Todos se pusieron tensos, parpadearon y se volvieron.
—¡Roruld —dijo bruscamente—, ve ahora mismo y busca a Ghoruld Applethorn en el ala del jardín; Alais, tú búscalo en las habitaciones reales; Morlurn, a ti te toca el patio real, y no te vayas a olvidar de las mazmorras!
Los tres magos de guerra asintieron, parpadeando todavía, y salieron a toda prisa. Vangerdahast y Laspeera se quedaron mirándose el uno al otro.

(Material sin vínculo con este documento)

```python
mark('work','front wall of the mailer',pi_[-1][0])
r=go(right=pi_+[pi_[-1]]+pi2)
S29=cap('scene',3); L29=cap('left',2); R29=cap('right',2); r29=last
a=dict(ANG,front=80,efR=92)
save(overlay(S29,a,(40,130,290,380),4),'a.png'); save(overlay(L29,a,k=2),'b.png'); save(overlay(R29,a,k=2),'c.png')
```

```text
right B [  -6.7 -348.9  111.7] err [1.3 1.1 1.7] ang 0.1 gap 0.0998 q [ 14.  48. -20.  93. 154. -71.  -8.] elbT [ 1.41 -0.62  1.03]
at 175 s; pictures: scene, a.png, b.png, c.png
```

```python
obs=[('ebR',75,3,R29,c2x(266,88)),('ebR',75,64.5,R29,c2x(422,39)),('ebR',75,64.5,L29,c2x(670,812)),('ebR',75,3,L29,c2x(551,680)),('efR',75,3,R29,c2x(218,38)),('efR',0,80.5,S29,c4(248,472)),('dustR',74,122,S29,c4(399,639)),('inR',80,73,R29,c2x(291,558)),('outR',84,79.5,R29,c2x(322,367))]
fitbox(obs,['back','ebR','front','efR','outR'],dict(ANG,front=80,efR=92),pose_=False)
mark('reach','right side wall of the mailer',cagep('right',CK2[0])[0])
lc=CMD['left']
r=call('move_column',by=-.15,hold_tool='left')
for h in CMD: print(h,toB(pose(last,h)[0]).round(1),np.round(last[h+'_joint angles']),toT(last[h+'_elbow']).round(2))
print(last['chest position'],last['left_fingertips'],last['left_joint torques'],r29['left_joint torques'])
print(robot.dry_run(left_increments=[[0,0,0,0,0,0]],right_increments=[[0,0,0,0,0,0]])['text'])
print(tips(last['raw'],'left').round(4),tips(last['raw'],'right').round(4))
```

—Realmente extraño —dijo Vangey—. Estoy empezando a pensar que debería reunir esos anillos con cabeza de unicornio. Baeraubles se pasó un poco con sus utilidades.
Laspeera asintió.
—El de Applethorn impedirá que lo rastreemos con medios mágicos, escudriñamiento a distancia y detección. Pero ¿qué me dices de la intromisión mental? ¿Bloqueará tus conjuros?
—Sí, los de todos —dijo brevemente el jefe de los magos de guerra mirando hacia otra parte—, y Ghoruld lo sabe. La cuestión es quién más puede saberlo. ¿Estamos buscando a Applethorn o a alguien que trabaja para él… o a alguien que le metió una daga entre las costillas y se hace pasar por él?
—Conozco una docena de anillos de unicornio, y todos los que los usan son alarfones —dijo Laspeera en voz baja—. ¿Hay más de los que yo no tenga conocimiento?
Vangey se dio la vuelta.
—¿Por si yo llegara a desaparecer mañana? No, sólo doce que yo sepa. Y no hay un anillo maestro para controlarlos ni para superar su protección. Si Baerauble hizo un conjuro para desactivarlos por algún medio, el secreto murió con él. No tendría sentido usarlos para tratar de mantener las mentes ocultas y protegidas de todo tipo de magia si existiera una forma de superarlos de la que pudiera apoderarse cualquiera y utilizarla.
—Por supuesto, yo…
El sonido de pasos a la carrera resonó en el pasillo, y dos magos de guerra irrumpieron sin aliento, farfullando algo sobre Emmaera Fuego de Dragón, espadas, una posada y un tesoro. Y una magia perdida hacía tiempo y unos aventureros que acudían a Halfhap.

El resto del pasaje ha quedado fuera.